The idea for NFT Hunt came after I learned about NFTs from GaryVee's and Noah Kagan's YouTube channels. I was intrigued, so I decided to do some research. It was so cool that I wanted to participate. So I chose to mint my first NFT.
I learned that most artists promote their NFTs on Twitter, so I created a Twitter account and found "shill" posts (where collectors ask artists to drop links to their art). And I noticed a significant discoverability problem.
This was April when the NFT boom was on the rise, so artists were minting numerous NFTs. On average, a shill post gets over 500 unique shills which are crazy since most collectors would probably collect a maximum of 2 or 3. So the odds were against the artists.
I noticed this trend and decided it would be great to create a platform to help artists get more traction. But, surprisingly, I didn't find any similar projects.
First of all, I wanted to validate the idea. So I reached out to a couple of artists and explained the idea more to get their feedback. After a couple of hours, I got a few responses in my DM.
The first response wasn't the most encouraging, as the artist felt like I was asking her to give me a free NFT. After that, I refined my message and reached the others who were of absolute help.

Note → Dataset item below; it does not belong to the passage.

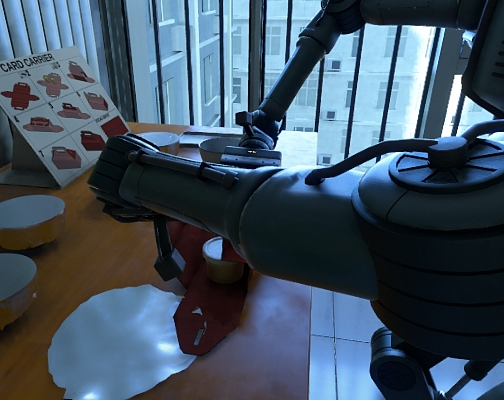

We built the first version together, and I got my first couple of users. Within an hour of launching, I had 32 users all through word of mouth.
My biggest inspiration during the journey was the number of artists I was helping make sales and how much it meant to them.
I knew how to code but wanted to build MVP via no-code. It took me 2 hours to make everything using Softr.io. It was excellent in terms of speed to launch.
At the time of the acquisition, NFT Hunt had at $0 MRR, but I got donations from users who showed their love for the product. Also, I got free NFTs, which I could resell to pay for all expenses.
NFT Hunt had over 1,100 users and a Discord community of artists. Growth was at 13 to 20% weekly, all through Twitter and word of mouth.
Twitter was my primary growth lever. As much as email, Telegram, and Discord were vital for retention. Every day I announce the NFTs in the platform using Twitter, I get a lot of impressions.
The artists need to vote to be on top, telling their friends who have to create an account to vote. Most times, after the vote, they'll hang around then probably submit their NFTs to the site, then they invite their other friends. Loop in action.
Supporting 1,100 users, building features, and fixing bugs were too much things to handle for me. As a solo founder, I needed some help.
I am an extremely social person, so I interact with everyone. For example, the founder of DNS joined the NFT Hunt Discord, I sparked a conversation with him, and we just got along. After a while, we began talking about an acquisition.
My most extensive advice will be to experiment and don't build a complete version yet. Just make sure your MVP solves the most fundamental problem.